Het is kortom hopeloos. We zitten als ratten in de val.
Al deze gedachten dwalen door mijn hoofd, dat wil zeggen door het brein van de charismatische El Guerillo, de aanvoerder van de opstandelingen, die wanhopig probeert een uitweg te vinden uit de benarde situatie. Nu hij alles nog eens op een rijtje heeft gezet en de voor- en nadelen van alle mogelijke scenario’s tegen elkaar heeft afgewogen, ziet hij nog maar één mogelijkheid: een verrassingsaanval. Waarschijnlijk zal niemand die overleven, en dat is misschien maar goed ook, want het laatste wat je wilt is gevangengenomen worden door die sadisten, maar we zullen in ieder geval wel een aantal van die klerelijers in onze val meeslepen. We gaan onze huid hoe dan ook duur verkopen.
Ik roep mijn mannen bij elkaar en begin orders uit te delen. Onbewogen, met slechts een kort hoofdknikje, horen ze de instructies aan en beginnen geroutineerd aan de voorbereidingen.
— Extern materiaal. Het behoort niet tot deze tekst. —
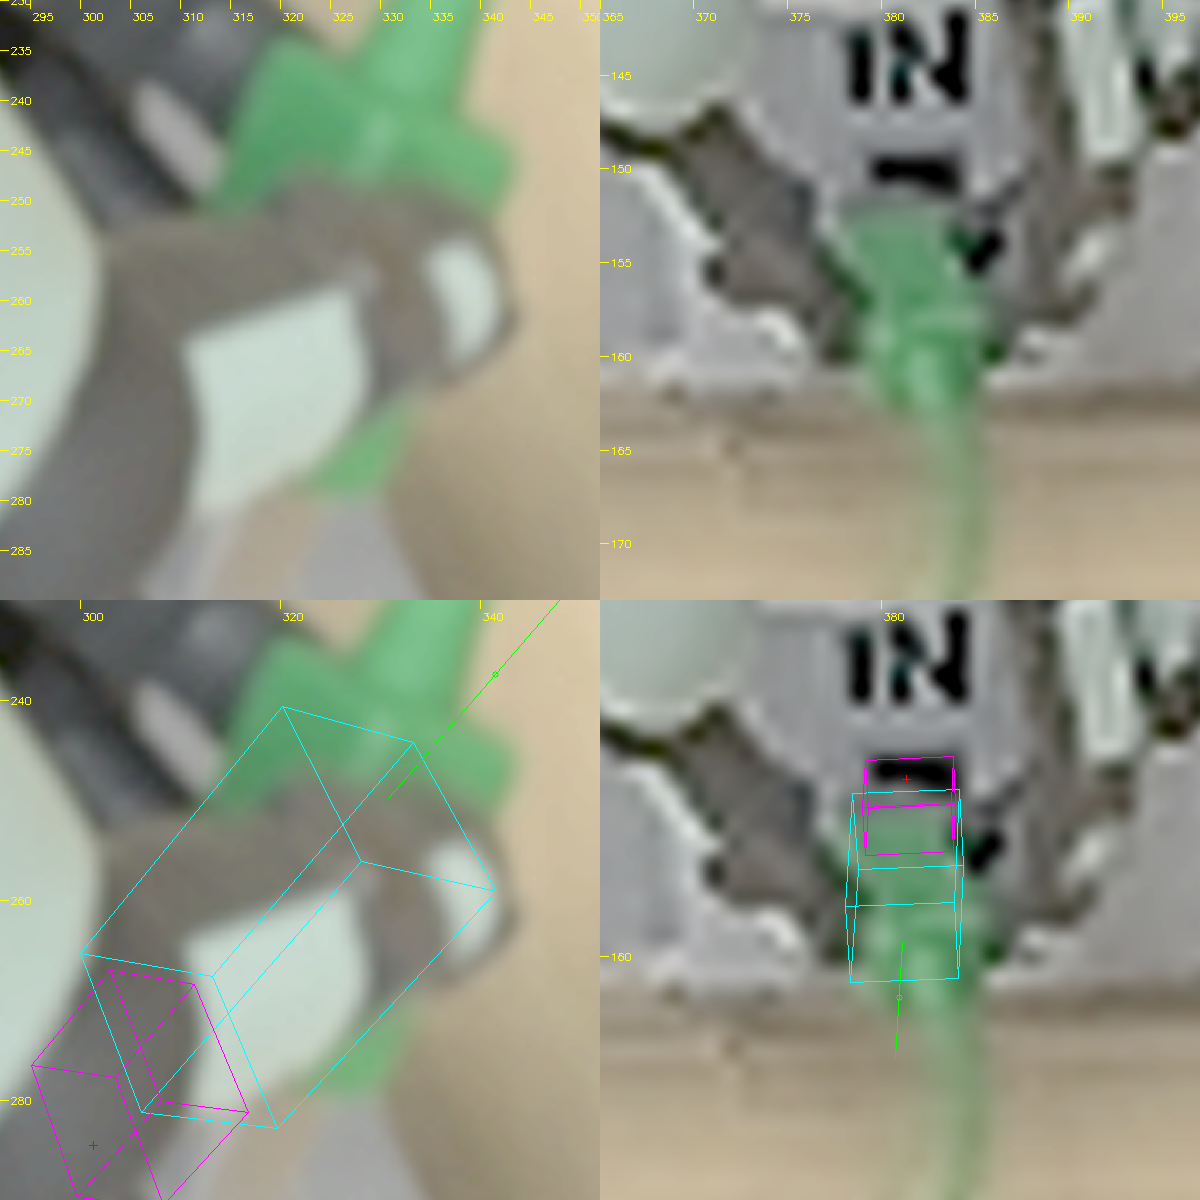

Ze checken hun wapens, verdelen de schaarse munitie, nemen hun posities in, een enkeling slaat een kruisje, klaar voor de eindstrijd, klaar om te sterven voor de vrijheid en voor een betere wereld.
Op dat moment steekt mijn moeder haar hoofd door de deuropening en roept: ‘Eten!’
Ik raap mijn gehavende soldaatjes op en stop ze in de blikken Droste-doos waarin ik ze altijd bewaar. Mijn vriendje doet iets langer over het opruimen van zijn speelgoedarsenaal. Als hij aanschuift zit ik al aan tafel, met het beste stuk kip op mijn bord.